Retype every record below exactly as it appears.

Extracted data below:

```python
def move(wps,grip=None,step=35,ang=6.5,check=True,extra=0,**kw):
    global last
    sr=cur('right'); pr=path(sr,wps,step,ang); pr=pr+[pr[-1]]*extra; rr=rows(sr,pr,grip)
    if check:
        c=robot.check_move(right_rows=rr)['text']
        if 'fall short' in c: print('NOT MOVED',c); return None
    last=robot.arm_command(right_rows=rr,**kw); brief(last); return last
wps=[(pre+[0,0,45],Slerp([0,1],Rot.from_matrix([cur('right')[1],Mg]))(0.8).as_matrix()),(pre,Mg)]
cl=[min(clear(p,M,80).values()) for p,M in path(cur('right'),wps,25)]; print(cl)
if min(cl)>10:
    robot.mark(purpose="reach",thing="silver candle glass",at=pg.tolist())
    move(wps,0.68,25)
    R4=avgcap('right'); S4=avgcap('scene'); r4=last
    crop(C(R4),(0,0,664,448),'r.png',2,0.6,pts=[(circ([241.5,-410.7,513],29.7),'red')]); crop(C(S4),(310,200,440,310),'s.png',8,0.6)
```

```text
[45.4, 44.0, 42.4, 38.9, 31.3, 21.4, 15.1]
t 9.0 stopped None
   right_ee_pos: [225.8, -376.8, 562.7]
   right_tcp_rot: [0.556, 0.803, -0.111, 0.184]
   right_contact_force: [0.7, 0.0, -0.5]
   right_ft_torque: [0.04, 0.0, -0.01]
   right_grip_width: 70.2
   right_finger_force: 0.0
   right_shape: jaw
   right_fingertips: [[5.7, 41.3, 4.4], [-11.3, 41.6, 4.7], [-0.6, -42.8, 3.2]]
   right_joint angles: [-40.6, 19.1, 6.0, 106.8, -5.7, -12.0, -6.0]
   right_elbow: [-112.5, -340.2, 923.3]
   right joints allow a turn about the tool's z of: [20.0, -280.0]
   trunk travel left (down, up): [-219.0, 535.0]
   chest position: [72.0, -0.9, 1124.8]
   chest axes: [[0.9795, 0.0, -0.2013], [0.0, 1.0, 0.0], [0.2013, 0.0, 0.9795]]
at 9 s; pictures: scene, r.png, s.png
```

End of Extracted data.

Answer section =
```python
def move(wps,grip=None,step=35,ang=6.5,check=True,extra=0,**kw):
    global last
    sr=cur('right'); pr=path(sr,wps,step,ang); pr=pr+[pr[-1]]*extra; rr=rows(sr,pr,grip)
    if check:
        c=robot.check_move(right_rows=rr)['text']
        if 'fall short' in c: print('NOT MOVED',c); return None
    last=robot.arm_command(right_rows=rr,**kw); brief(last); return last
wps=[(pre+[0,0,45],Slerp([0,1],Rot.from_matrix([cur('right')[1],Mg]))(0.8).as_matrix()),(pre,Mg)]
cl=[min(clear(p,M,80).values()) for p,M in path(cur('right'),wps,25)]; print(cl)
if min(cl)>10:
    robot.mark(purpose="reach",thing="silver candle glass",at=pg.tolist())
    move(wps,0.68,25)
    R4=avgcap('right'); S4=avgcap('scene'); r4=last
    crop(C(R4),(0,0,664,448),'r.png',2,0.6,pts=[(circ([241.5,-410.7,513],29.7),'red')]); crop(C(S4),(310,200,440,310),'s.png',8,0.6)
```

```text
[45.4, 44.0, 42.4, 38.9, 31.3, 21.4, 15.1]
t 9.0 stopped None
   right_ee_pos: [225.8, -376.8, 562.7]
   right_tcp_rot: [0.556, 0.803, -0.111, 0.184]
   right_contact_force: [0.7, 0.0, -0.5]
   right_ft_torque: [0.04, 0.0, -0.01]
   right_grip_width: 70.2
   right_finger_force: 0.0
   right_shape: jaw
   right_fingertips: [[5.7, 41.3, 4.4], [-11.3, 41.6, 4.7], [-0.6, -42.8, 3.2]]
   right_joint angles: [-40.6, 19.1, 6.0, 106.8, -5.7, -12.0, -6.0]
   right_elbow: [-112.5, -340.2, 923.3]
   right joints allow a turn about the tool's z of: [20.0, -280.0]
   trunk travel left (down, up): [-219.0, 535.0]
   chest position: [72.0, -0.9, 1124.8]
   chest axes: [[0.9795, 0.0, -0.2013], [0.0, 1.0, 0.0], [0.2013, 0.0, 0.9795]]
at 9 s; pictures: scene, r.png, s.png
```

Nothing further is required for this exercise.